Virtudes de la Mujer Cristiana.
Al considerar la elevada misión de la mujer
cristiana, todos los corazones de nobles sentimientos se inflaman en ardorosos
deseos de acometer semejante empresa; de llevar a cabo tan gloriosos designios
de la divina Providencia. Pero ¿cómo dar
cumplimiento a tan santos deseos? ¿Qué condiciones se requieren para esta empresa?
¿Qué virtudes deben adornar a una mujer para obrar estas maravillas que hemos
dicho, y responder a los designios de Dios?
Para desempeñar el apostolado que Jesucristo
tiene confiado a la mujer cristiana, se requieren tres virtudes fundamentales: la piedad, el celo doméstico y la paciencia.
Estas virtudes bien arraigadas en el alma harán germinar y florecer todas las
demás; y la mujer que las posea estará bien dispuesta a ejecutar las grandes obras
que Dios de ella demanda.
I. Piedad. La primera virtud fundamental de la mujer
cristiana es la piedad; pero una piedad instruida, sólida y ejemplar.
a) Su piedad debe ser
instruida por el conocimiento exacto y razonado de la doctrina cristiana. Tiene
necesidad, ante todo, de un conocimiento claro de nuestra religión, para
hallarse preparada para instruir sólidamente, sea en su casa, sea fuera de
ella, a todos los que vegetan en la ignorancia. ¡Felices los hijos que desde la más tierna edad han aprendido de los
piadosos labios de su buena madre, o virtuosa hermana, los rudimentos de la fe!
Estas saludables lecciones pronunciadas con acento de piedad, se graban en las
tiernas inteligencias tan profundamente que no se borran jamás.
Los conocimientos religiosos deben elevarse
hasta la categoría de científicos: esto es, que se conozcan las bases de
certidumbre sobre las cuales descansan las verdades de nuestra santa fe. Entre
otras pruebas irrefragables, conviene poseer y comprender bien la que resulta
de la Resurrección de Jesucristo.
Nuestro divino Salvador que nos ha enseñado
su celestial doctrina, quiso darnos una prueba evidente de ella en su
Resurrección gloriosa. Este acontecimiento histórico, mil veces más cierto que
cualquier otro hecho narrado por la Historia, es a todas luces una obra
sobrenatural y divina, y como el sello de Dios que autentica la doctrina de Jesucristo.

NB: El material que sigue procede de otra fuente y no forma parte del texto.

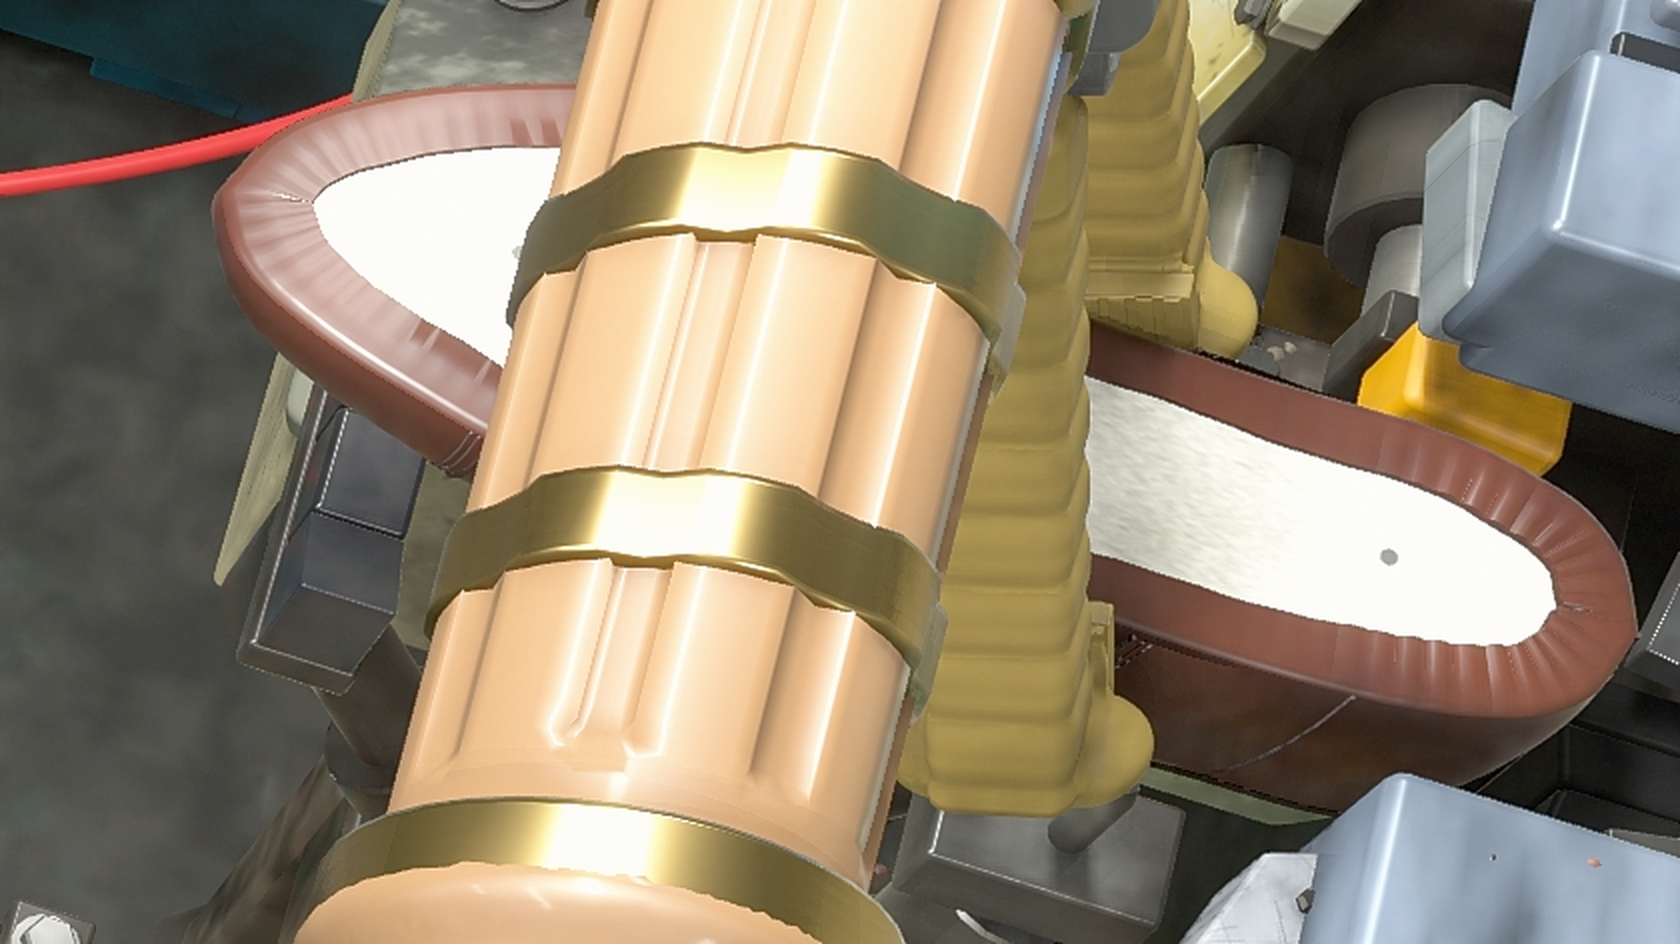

Además, esta doctrina, confiada por el mismo Salvador a su Iglesia infalible, conservase
en ella pura e inalterable: de suerte que todas las generaciones la han oído
predicar y enseñar por la Iglesia, como si la escuchasen de los mismos labios
de Jesucristo.
Este conocimiento razonado de nuestra santa
fe es, sobre todo en nuestros días, indispensable a la mujer cristiana; porque
en nuestro siglo de incredulidad debe estar apercibida y apercibir a los suyos
contra el contagio pestilente del escepticismo; y deberá, también, muchas
veces, confundir la ignorancia de los impíos.
b) Su piedad debe ser no
solamente instruida, más también sólida; y lo será si está basada sobre las
convicciones inquebrantables de la fe, y sobre una voluntad firmemente resuelta
a servir a Dios ante todas las cosas. De esta piedad sólida y bien cimentada
sobre las convicciones de la inteligencia y sobre la firmeza de la voluntad, nace
espontáneamente la constancia en la práctica bien regulada de la devoción;
cuyos ejercicios no se omitirán jamás, aunque cuesten algún sacrificio.
c) Finalmente, la piedad
debe ser ejemplar; esto es, debe ir acompañada del buen ejemplo, de la práctica
de las virtudes cristianas, principalmente de aquellas que nacen de la caridad,
como la dulzura y afabilidad en el trato, que hacen amable la piedad. Asi resplandezcan dijo el Salvador, vuestras
buenas obras delante de los hombres, que éstos glorifiquen y alaben a vuestro Padre
celestial. (Matth. V, 16).
II. Celo doméstico. La
segunda virtud fundamental en que debe ejercitarse la mujer cristiana es el celo
doméstico. Consiste esta virtud en el amor a la familia y a todos sus miembros,
y en atender con solicitud a todas las cosas que les interesan.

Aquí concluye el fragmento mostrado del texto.